Standard 9: Care planning
Standard 9 requires that each child has an up-to-date placement plan that sets out how their assessed needs will be met during their placement. The home must work effectively with placing authorities, contribute to care planning meetings, and ensure that day-to-day care is informed by the child's individual plan. This standard connects all the others — the placement plan should address education (Standard 3), health (Standard 5), relationships (Standard 6), and safety (Standard 7) for each child. At registration, you won't yet have children in placement, so Ofsted assesses Standard 9 through your policies and procedures for care planning, your approach to placement matching, your referral and admission process, and your registered manager's understanding of the care planning framework. Your Statement of Purpose must describe how you'll approach placement planning, what information you'll require from placing authorities before accepting a referral, and how you'll ensure continuity of care. The RM interview will test whether they understand the care planning process end to end.

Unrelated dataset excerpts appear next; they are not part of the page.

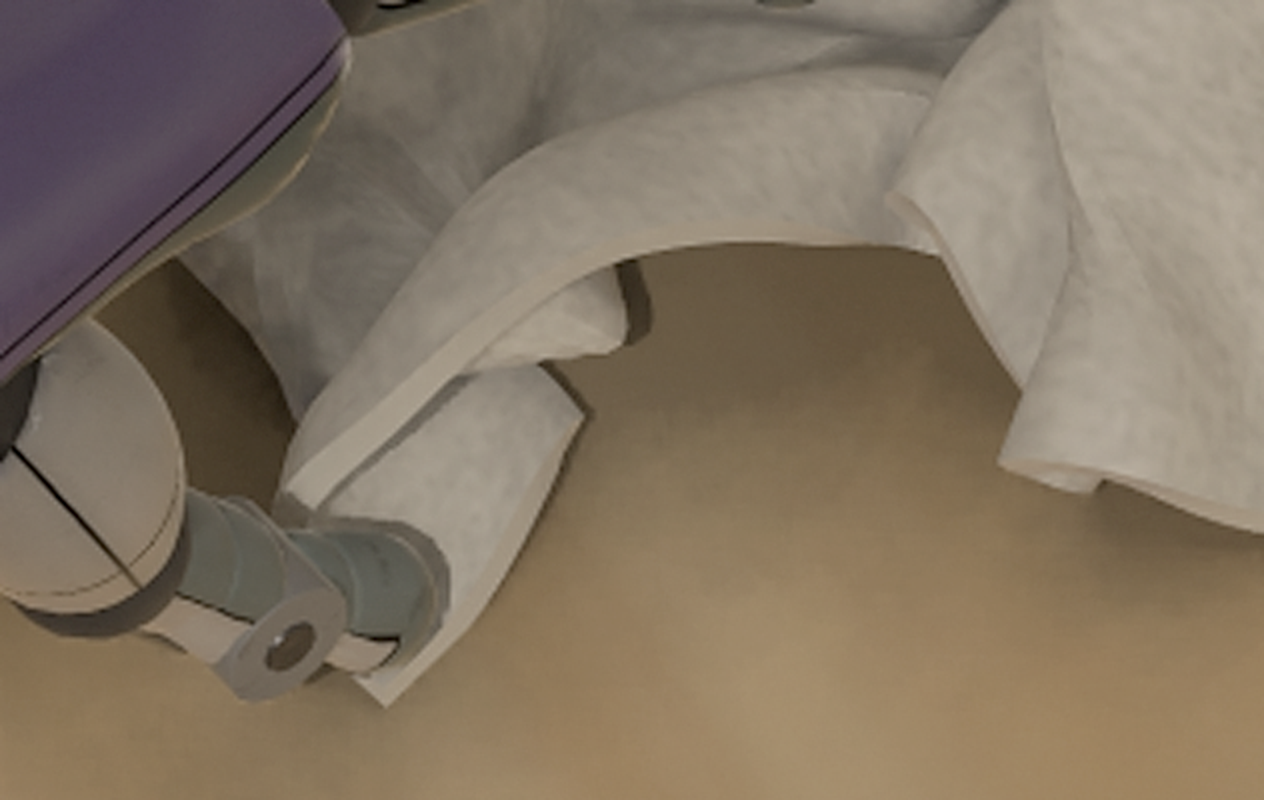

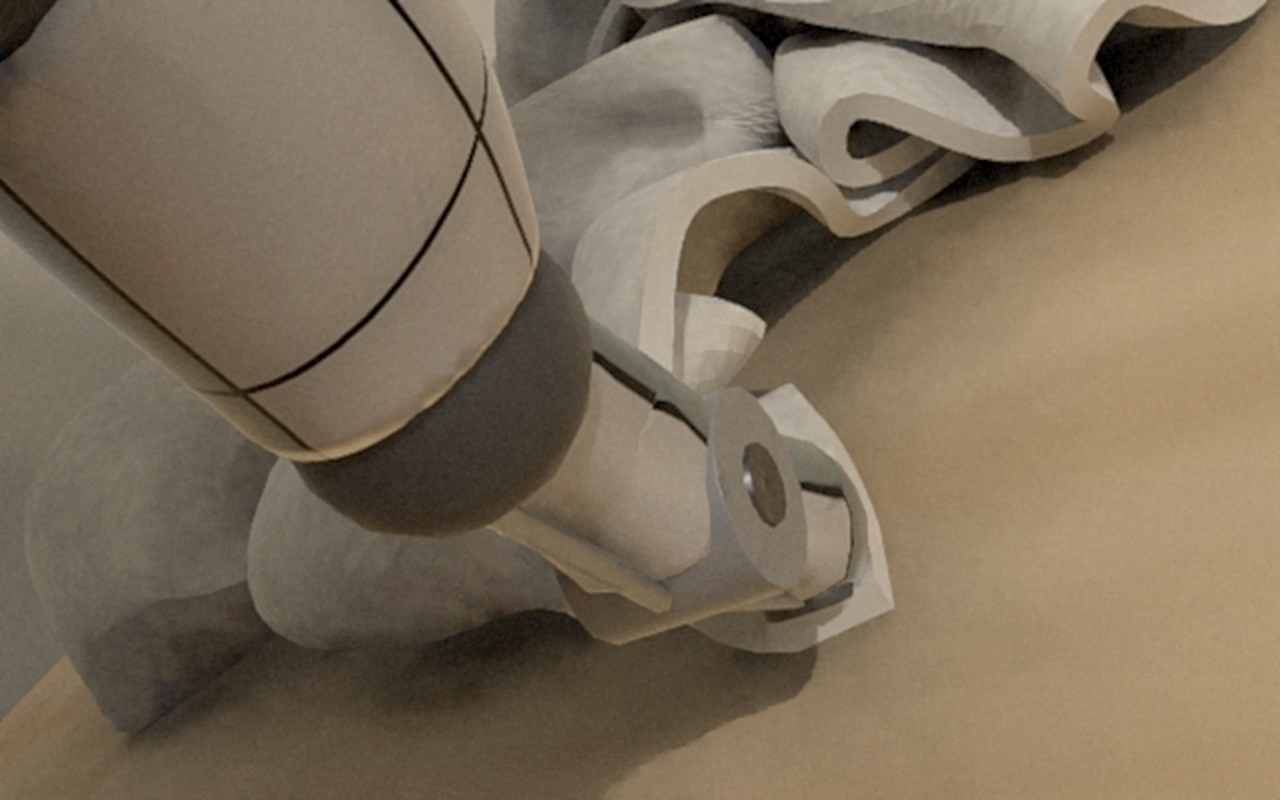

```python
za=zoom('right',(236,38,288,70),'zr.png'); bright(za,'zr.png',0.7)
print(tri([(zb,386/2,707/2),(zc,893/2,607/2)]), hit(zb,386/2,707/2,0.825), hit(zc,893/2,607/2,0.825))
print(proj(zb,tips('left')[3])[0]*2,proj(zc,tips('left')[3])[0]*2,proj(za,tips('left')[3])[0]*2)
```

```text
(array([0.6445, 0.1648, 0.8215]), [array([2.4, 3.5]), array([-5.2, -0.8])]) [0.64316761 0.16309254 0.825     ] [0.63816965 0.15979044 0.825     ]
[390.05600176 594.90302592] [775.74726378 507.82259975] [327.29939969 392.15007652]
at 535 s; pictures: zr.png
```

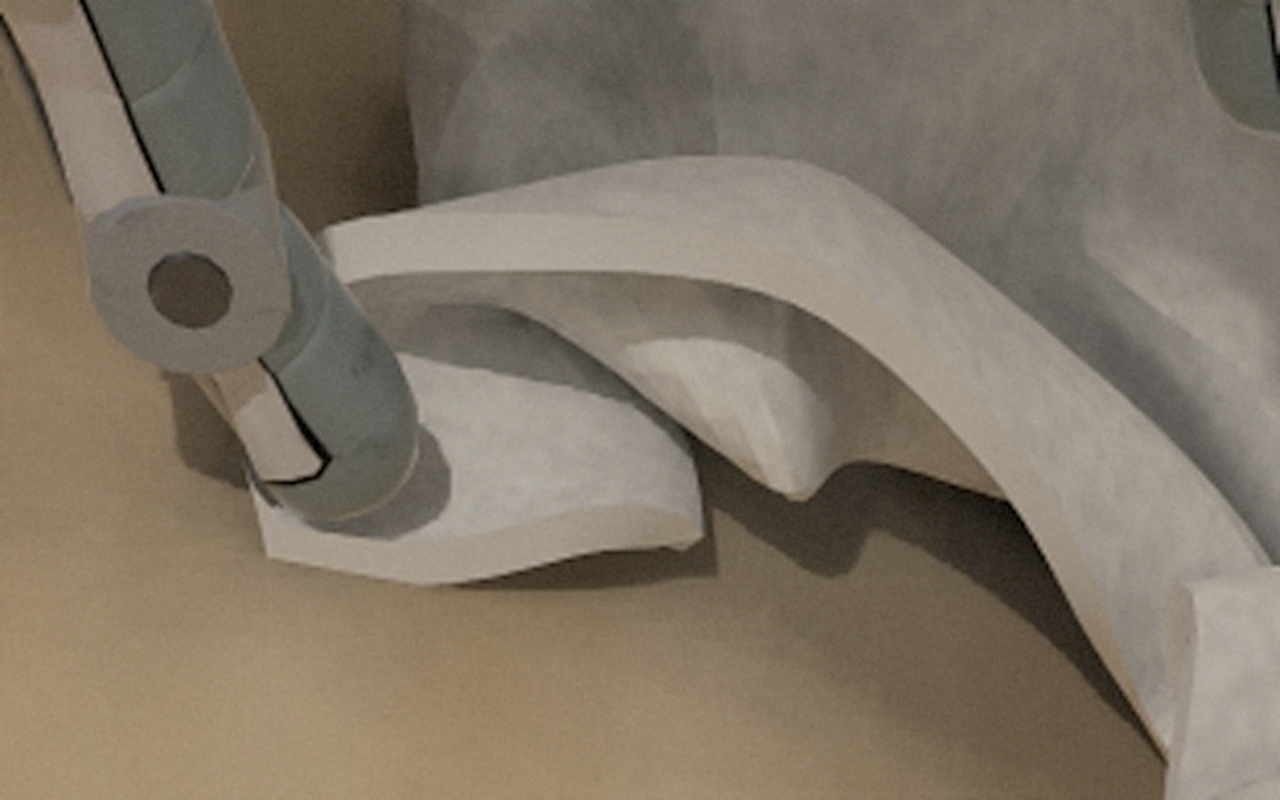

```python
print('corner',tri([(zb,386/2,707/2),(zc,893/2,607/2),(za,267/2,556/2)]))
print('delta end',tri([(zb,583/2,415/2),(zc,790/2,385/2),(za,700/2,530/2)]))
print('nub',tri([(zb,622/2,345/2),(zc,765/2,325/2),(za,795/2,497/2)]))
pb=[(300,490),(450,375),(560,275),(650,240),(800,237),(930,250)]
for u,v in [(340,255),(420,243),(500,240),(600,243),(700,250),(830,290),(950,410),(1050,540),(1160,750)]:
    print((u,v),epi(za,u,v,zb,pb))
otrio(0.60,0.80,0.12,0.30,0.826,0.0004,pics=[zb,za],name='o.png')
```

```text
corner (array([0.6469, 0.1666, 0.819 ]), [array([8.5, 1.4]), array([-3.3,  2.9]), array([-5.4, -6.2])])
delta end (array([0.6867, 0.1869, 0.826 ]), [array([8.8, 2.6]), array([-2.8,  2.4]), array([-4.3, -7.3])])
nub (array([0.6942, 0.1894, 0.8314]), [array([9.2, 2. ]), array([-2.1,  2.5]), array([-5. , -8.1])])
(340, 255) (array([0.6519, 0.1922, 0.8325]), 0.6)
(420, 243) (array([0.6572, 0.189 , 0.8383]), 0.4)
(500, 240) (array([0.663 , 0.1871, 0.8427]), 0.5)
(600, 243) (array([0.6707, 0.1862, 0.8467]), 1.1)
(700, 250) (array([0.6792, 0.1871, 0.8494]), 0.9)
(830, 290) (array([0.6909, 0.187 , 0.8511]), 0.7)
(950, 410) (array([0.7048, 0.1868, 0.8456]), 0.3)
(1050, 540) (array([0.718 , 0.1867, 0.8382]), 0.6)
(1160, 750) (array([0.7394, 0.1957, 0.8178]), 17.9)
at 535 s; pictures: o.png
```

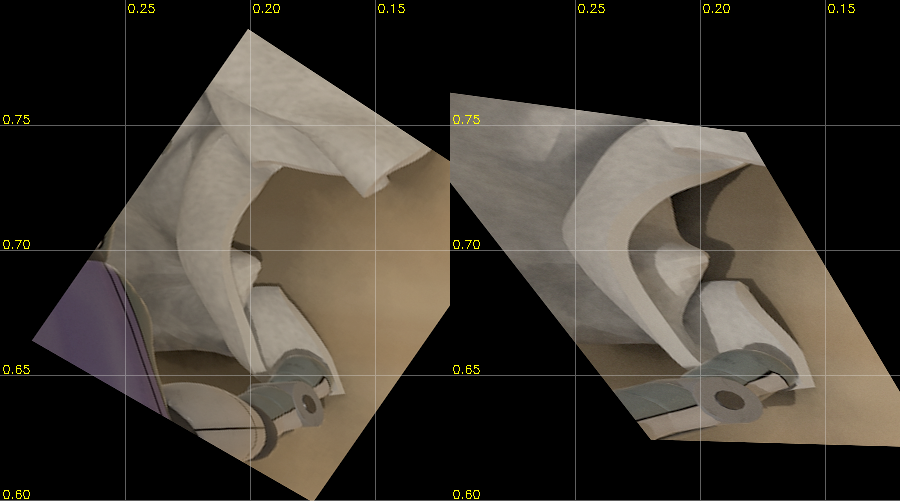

The 9 Quality Standards work as an integrated framework: Standard 9 (care planning) connects all other standards by requiring that each child's individual placement plan addresses their education, health, relationships, and safety needs.
Frequently Asked Questions
Which Quality Standards does Ofsted weight most heavily?
Standards 1 (quality and purpose of care) and 7 (protection of children) carry the most weight in Ofsted's inspection judgements. A home that fails on safeguarding (Standard 7) will be judged 'inadequate' regardless of performance against other standards. Standard 8 (leadership and management) is also critical because poor leadership undermines delivery of all other standards.
Do I need to address all 9 standards in my registration application?
Yes. Your Statement of Purpose must demonstrate how your home will meet each of the 9 standards. Your policies and procedures provide the operational detail. The registered manager must be able to discuss each standard during their Ofsted interview. At registration, you are assessed on your plans and preparedness rather than on practice with children, but the bar is still high.
How does Ofsted inspect against the Quality Standards?
Ofsted inspectors use a combination of observation, document review, and interviews. They observe staff-child interactions, review records (incident logs, supervision notes, care plans, medication records), speak to children about their experience, interview staff about their practice and training, and assess the physical environment. Each standard is evaluated against the evidence gathered during the inspection, and Ofsted forms an overall judgement of the home's effectiveness.